Hoofdstuk 41
Het eindexamen is in zicht. De vierdeklassers studeren hard voor het mulo-examen, ’s avonds in de studiezaal, maar ook lopend op de speelplaats en na het middageten in de recreatiezaal. Overal repeterende leerlingen. En er worden plannen gesmeed: intern verder studeren aan de kweekschool of naar huis?
Maar eerst de klassenfoto. Traditiegetrouw wordt de foto genomen op het binnenplaatsje vlak bij de grote kapel. Ze schuiven op commando van de fotograaf opzij, naar voren, naar achteren. De kleinen worden vooraan gezet. Zuster Fonsina kijkt toe en geeft aanwijzingen. Ze schikt hier en daar de zwarte lavallière en opeens roept ze uit: ‘Waar zijn jullie medailles van de Mariacongregatie?’
Het is traditie dat op alle jaarlijks genomen klassenfoto’s de pensionaires, in hun zwarte kleding met de witte gummiboord, de blauwe linten met de Mariamedailles als sieraad om hun hals hangen.
De klas verroert zich niet, kijkt goedlachs naar de fotograaf en roept als uit één mond: ‘Die willen wij niet!’
De Mariacongregatie is een vast onderdeel van het kostschoolgebeuren. In het eerste jaar ben je aspirant, en dan word je met een plechtige ceremonie, geleid door de rector, aangenomen en krijg je de medaille omgehangen. Als verplichting is er iedere eerste zondag van de maand ’s middags een korte viering in de kleine kapel met innig mooi gezongen Marialiederen, begeleid door het handmatig aangeblazen orgel.
‘Rebelse klas.’ Zuster Fonsina draait zich geërgerd om en trekt zich terug als er gekiekt wordt.
Bij het samenstellen van de examengroepen schiet er een leerlinge over; die zal haar mondelinge examen in een andere plaats moeten afleggen. Tot haar grote verbazing wordt Ries dat. De caritas is weer in beeld: het armeluiskind wordt achter in de rij geschoven, anderen gaan voor. Omdat het mondeling examen van Ries een week later valt, moet ze een week langer op het internaat blijven, terwijl de vakantie begonnen is en de pensionaires al naar huis zijn.

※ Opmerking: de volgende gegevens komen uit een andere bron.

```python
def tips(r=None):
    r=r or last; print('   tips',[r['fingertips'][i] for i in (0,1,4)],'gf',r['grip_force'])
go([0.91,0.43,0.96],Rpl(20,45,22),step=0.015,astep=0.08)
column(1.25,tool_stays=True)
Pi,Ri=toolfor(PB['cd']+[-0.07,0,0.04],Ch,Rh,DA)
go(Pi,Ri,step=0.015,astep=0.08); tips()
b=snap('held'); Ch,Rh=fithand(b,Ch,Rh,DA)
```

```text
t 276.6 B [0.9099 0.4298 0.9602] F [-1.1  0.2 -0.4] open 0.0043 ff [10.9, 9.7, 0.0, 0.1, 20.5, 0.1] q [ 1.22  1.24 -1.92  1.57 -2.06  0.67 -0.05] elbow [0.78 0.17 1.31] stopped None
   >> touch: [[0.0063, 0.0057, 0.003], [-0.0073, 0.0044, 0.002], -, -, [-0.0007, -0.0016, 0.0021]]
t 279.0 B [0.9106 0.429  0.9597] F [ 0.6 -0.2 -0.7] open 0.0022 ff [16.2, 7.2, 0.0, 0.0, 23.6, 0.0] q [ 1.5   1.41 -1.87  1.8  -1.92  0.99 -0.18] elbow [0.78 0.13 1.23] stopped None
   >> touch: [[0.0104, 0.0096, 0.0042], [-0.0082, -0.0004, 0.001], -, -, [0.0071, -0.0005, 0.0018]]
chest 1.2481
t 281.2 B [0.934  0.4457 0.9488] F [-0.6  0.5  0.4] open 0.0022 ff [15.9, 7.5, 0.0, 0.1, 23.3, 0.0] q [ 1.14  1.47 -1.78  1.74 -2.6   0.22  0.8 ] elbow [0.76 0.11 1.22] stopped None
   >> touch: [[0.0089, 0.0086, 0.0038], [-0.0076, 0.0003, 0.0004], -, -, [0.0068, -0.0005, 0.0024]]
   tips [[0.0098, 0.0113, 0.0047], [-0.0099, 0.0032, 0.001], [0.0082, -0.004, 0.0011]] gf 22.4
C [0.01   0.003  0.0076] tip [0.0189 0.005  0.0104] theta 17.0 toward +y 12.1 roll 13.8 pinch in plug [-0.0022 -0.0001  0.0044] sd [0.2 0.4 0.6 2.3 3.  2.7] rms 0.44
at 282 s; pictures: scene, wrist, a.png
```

In de lange refter staan de stoelen omgekeerd op de tafels, zoals na sluitingstijd in cafés. Onder de tafels zwerven stofwolken over de vloer als in uitgestorven westernstadjes. Het internaat is verlaten.
Voor Ries betekent het: alleen in haar cel op de grote slaapzaal slapen, alleen met haar studieboeken in de lege klas zitten, samen aan de tafel zitten met zuster Fonsina, die toekijkt hoe Ries de maaltijd door haar strot wringt terwijl ze probeert haar eetgeluiden onder controle te houden. Ze wil niet smakken, met als gevolg dat ze soms hele brokken doorslikt.
Het is de laatste dag voor haar examen. Met haar mes schuift Ries de rode bietjes op haar vork en ook deze keer slikt ze ze door, zonder geluid te maken met haar mond, haar tong of haar keel.
Als ze mes en vork naast elkaar op haar bord legt, spreekt zuster Fonsina haar toe. ‘Ries,’ begint ze plechtig, en ze schikt de wijde plooien in haar rok en trekt over haar hoofd haar sluier los, die beklemd zit tussen rug en stoelleuning.
‘Ries,’ hervat ze, ‘als u in uw verdere leven zo weinig praat als u de afgelopen vier jaar bij ons hebt gedaan, zal het slecht met u aflopen.’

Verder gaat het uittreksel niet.